The Fort Lowell Union Church is an example of a mission church in the tradition of the American Southwest. This tradition dates back to the Spanish colonization of the region, when missionaries established adobe churches to serve both indigenous populations and settlers in remote areas. Drawing inspiration from this historical precedent, the Fort Lowell Union Church was conceived as a community-oriented mission church, embodying the ideals of service, outreach, and unity in a rural frontier setting.

Edward C. Clark, the church's founder, was deeply influenced by the missionary principles of Christian service, and he sought to provide a place of worship for the diverse population of the Fort Lowell area, which included Anglo, Hispanic, and Native American residents. His dedication to the mission of the church was symbolized by the bas-relief of the San Xavier Mission donated by trustee John C. Daly at the church's dedication in 1917. This relief connected the new church to the long tradition of missionary work in the Southwest, epitomized by the San Xavier del Bac Mission, a key spiritual and cultural landmark in the Tucson area.

The Fort Lowell Union Church followed the undemonstrative architecture typical of early mission churches, with a simple rectangular adobe structure and minimal adornments. Its mud adobe construction, typical of Southwest mission churches, not only reflected the resourcefulness of early settlers but also symbolized the church's integration with the natural landscape and cultural history of the region.

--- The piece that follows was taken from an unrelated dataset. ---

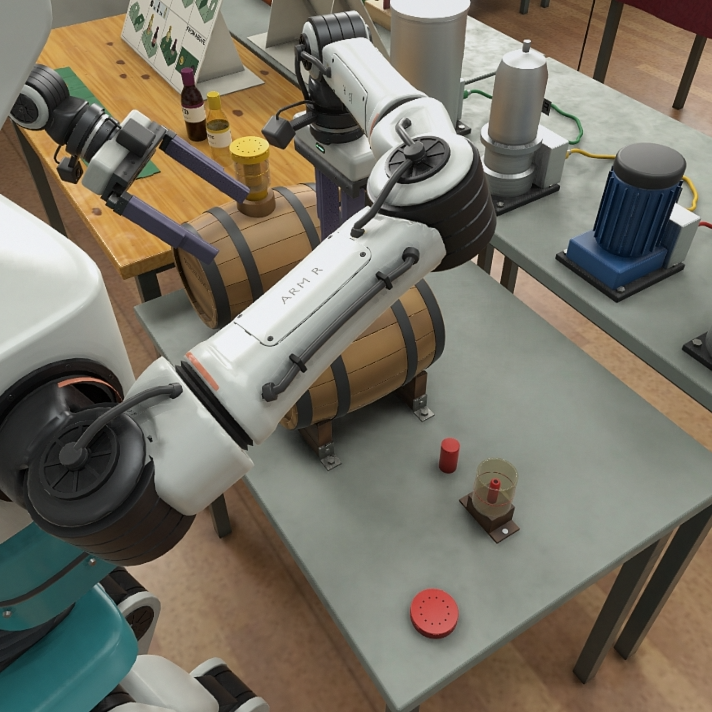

As a mission church, the Fort Lowell Union Church embodied a tradition of outreach and community service, supporting spiritual growth, education, and social cohesion in an isolated part of Tucson. It provided an inclusive, non-denominational space for worship, which allowed it to unify the community in a way that transcended religious divides. This inclusive mission became central to the church's identity as a social center and spiritual hub for the community throughout the 20th century, a role it continues to play in the Old Fort Lowell neighborhood. By embracing the mission church tradition, the Fort Lowell Union Church not only maintained the spiritual values associated with early missionary work in the region but also adapted these values to meet the needs of a modern, growing community in Tucson.

==Legal dispute and incorporation==
In June 1933, a Fort Lowell Union Church was officially incorporated. Trustees at the time included George W. Royer, L.E. Brown, W.J. Lusby, F.W. Jordan, and J.C. Daly. However, the church faced a legal dispute between Daly and Jordan regarding control over the building. The case, which was heard by Judge Fred Fickett in Superior Court, revolved around ownership rights, with Daly seeking an injunction against Jordan. In January 1934, a judgment was rendered in favor of Jordan's group, allowing them to continue using the building for religious services.

==Mid-20th century and the PAN American Literature Mission==
After World War II, additional changes were made to the building, including concrete block additions in the 1960s to accommodate the PAN American Literature Mission, which has continued to use the building as its headquarters. The church's role as a community hub persisted, with events such as Bundles for Britain, a war relief organization, holding meetings there in the 1940s.

==Legacy==
The church was known for its simple yet artistic interior, the original color scheme of gray and green. The incorporation of elements like the bas-relief of the San Xavier Mission and the historic pulpit added to the church's cultural and spiritual significance. For over a century, the Fort Lowell Union Church has stood as a symbol of community, spirituality, and cultural continuity in the Fort Lowell neighborhood. From its inception as a small adobe chapel to its ongoing use by the PAN American Literature Mission, the church remains a testament to the enduring spirit of the community that built it.